I have two VPS servers, one in the USA and one in New Zealand. This post explains a little bit about my current VPS providers, web server setup, DNS and email hosting, and the domain registrars I use.

Current VPS providers

My New Zealand VPS provider is Sitehost, and my US based VPS provider is Linode. I moved to the Sitehost VPS from a dedicated server with the same company and to Linode from

The move at Sitehost from dedicated to VPS was to save money and move off physical hardware, and to Linode from due to disatisfaction with service levels after being a customer for 15 months (towards the end, there was far too much downtime for my liking and I was fairly unimpressed with their support).

I’ve only been with Linode for a short time as at the writing of this post so we’ll see how that goes…

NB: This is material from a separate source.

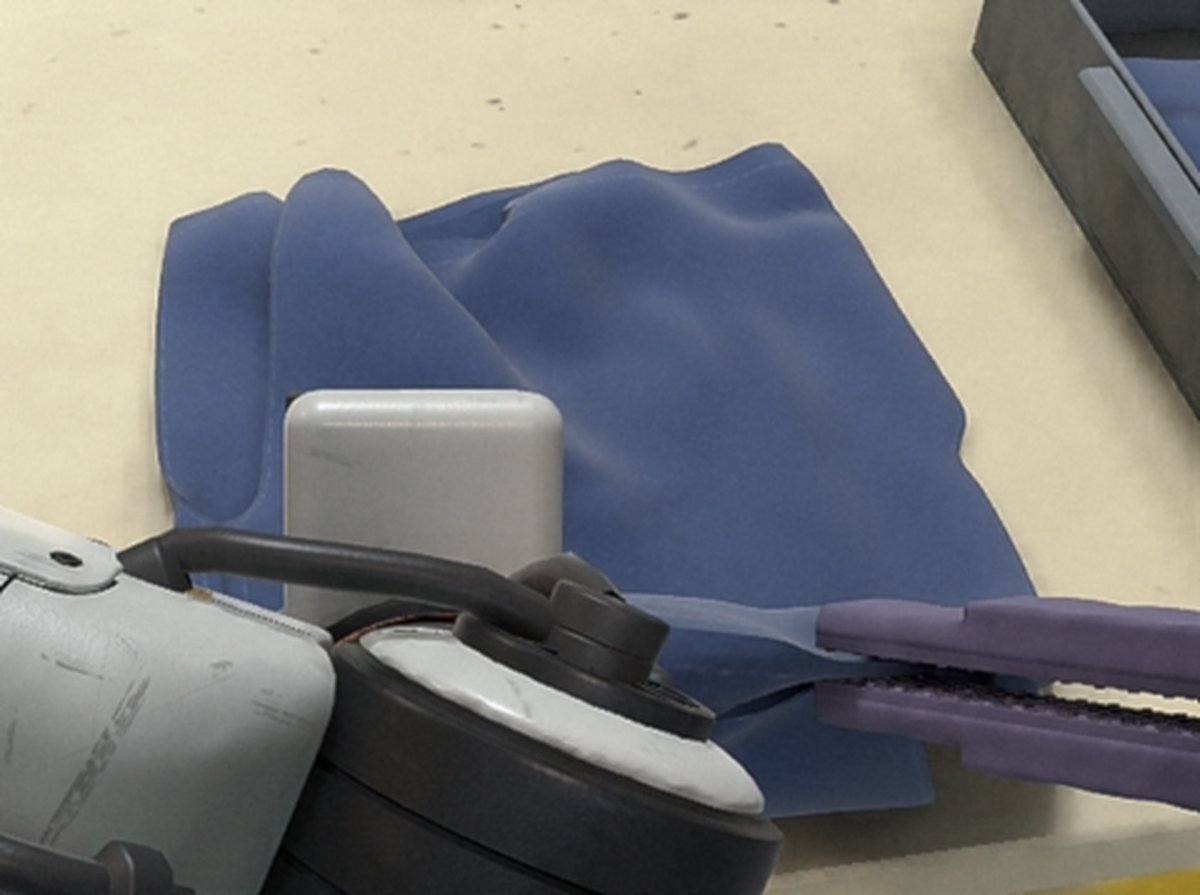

Roughly half my sites are on the USA based server and half in New Zealand; which goes where depends mostly on the target market.

Server setup

Both servers run Debian 5 and have the exact same packages set up, including PHP, MySQL, Apache, Exim and so on.

I have MySQL set up in a master-master replication relationship so no matter which server the records are modified on, they will be replicated across to the other. I’ll be covering how to set up MySQL with a master-master relationship next week.

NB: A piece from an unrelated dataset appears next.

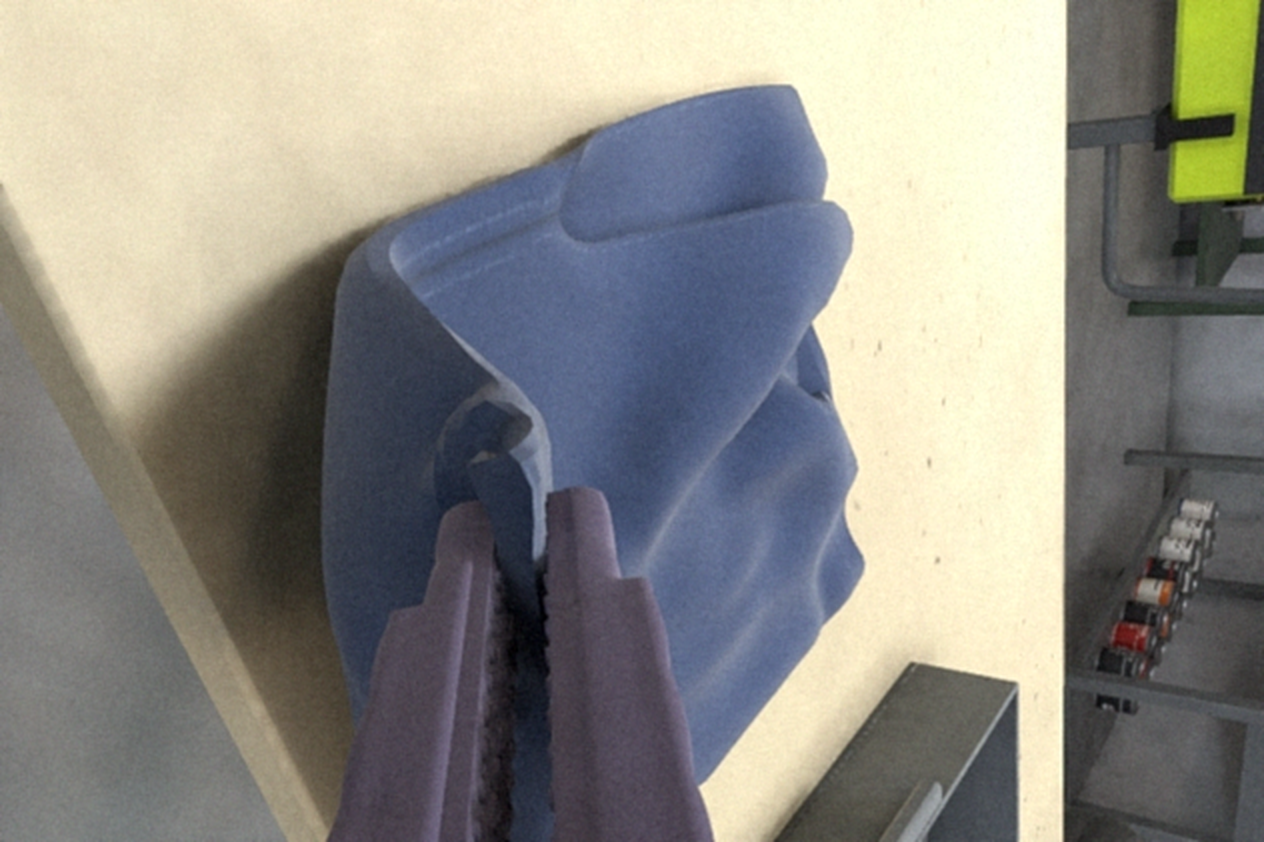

The website files are synchronized between the two servers on a six hourly basis using rsync, initiated at the Sitehost end. It pushes its files across to the Linode machine and then pulls the Linode files back to itself.

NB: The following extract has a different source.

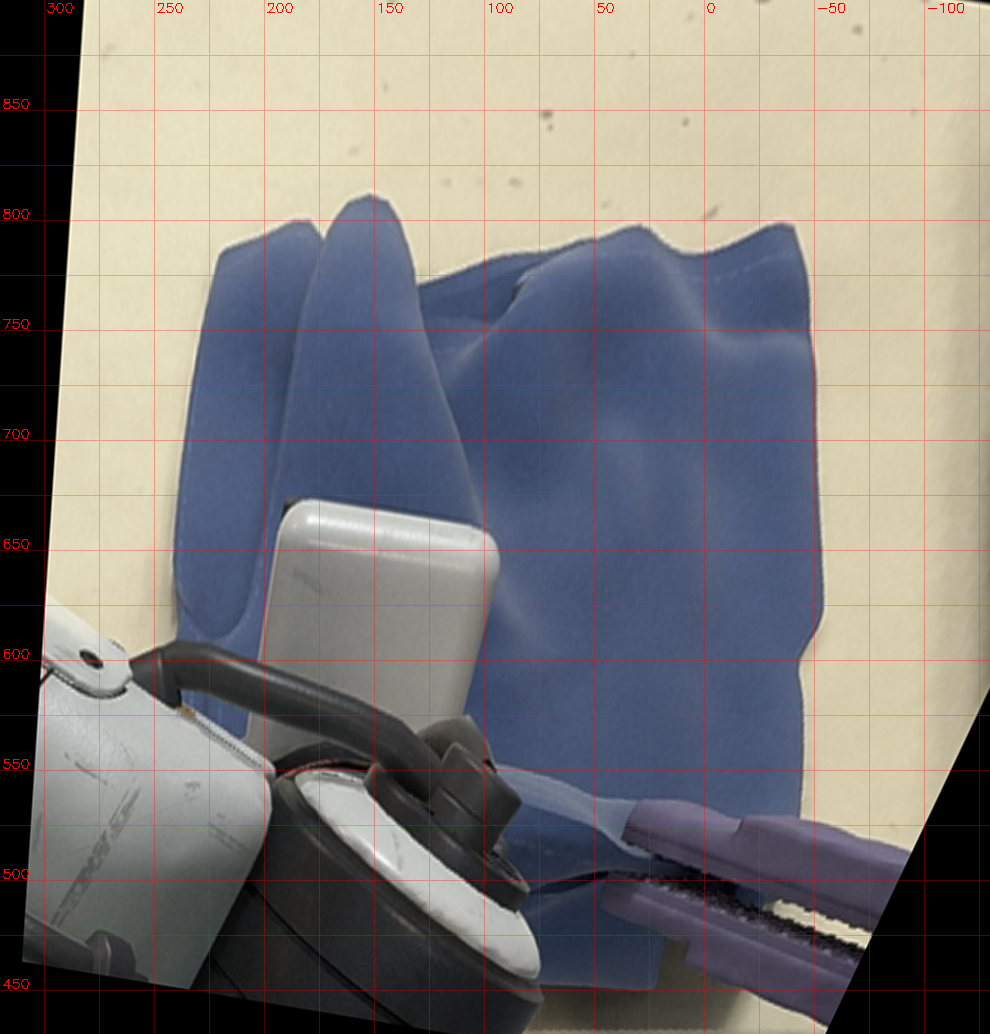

Should anything go wrong with e.g. the Linode server, I can simply change the DNS records for all domains on that server to point to the Sitehost server and within about half an hour all those sites should then be served from the Sitehost machine.

DNS setup

I moved my DNS hosting to DNS Made Easy in 2004; prior to that I had been running DNS from my own servers but really didn’t want to have to deal with it myself anymore and wanted complete separation from the location of web hosting and DNS. I’ve always found their service to be excellent.

Email setup

I think it was in 2008 that I moved my email hosting to Google Apps. Prior to that I had been hosting email on my own server but it was a pain to manage and Google just deals with spam so much better. Again I also wanted separation between my hosting and email, and it means when I go to move hosting providers it’s one less thing to have to worry about.

Domain registrars

I use 1st Domains for .nz domains, GoDaddy for .com domains and Cheaper Domains for my single .au domain. I prefer to keep DNS hosting and domain registrars separate because it makes it easier to move domains between registrars should I ever need to.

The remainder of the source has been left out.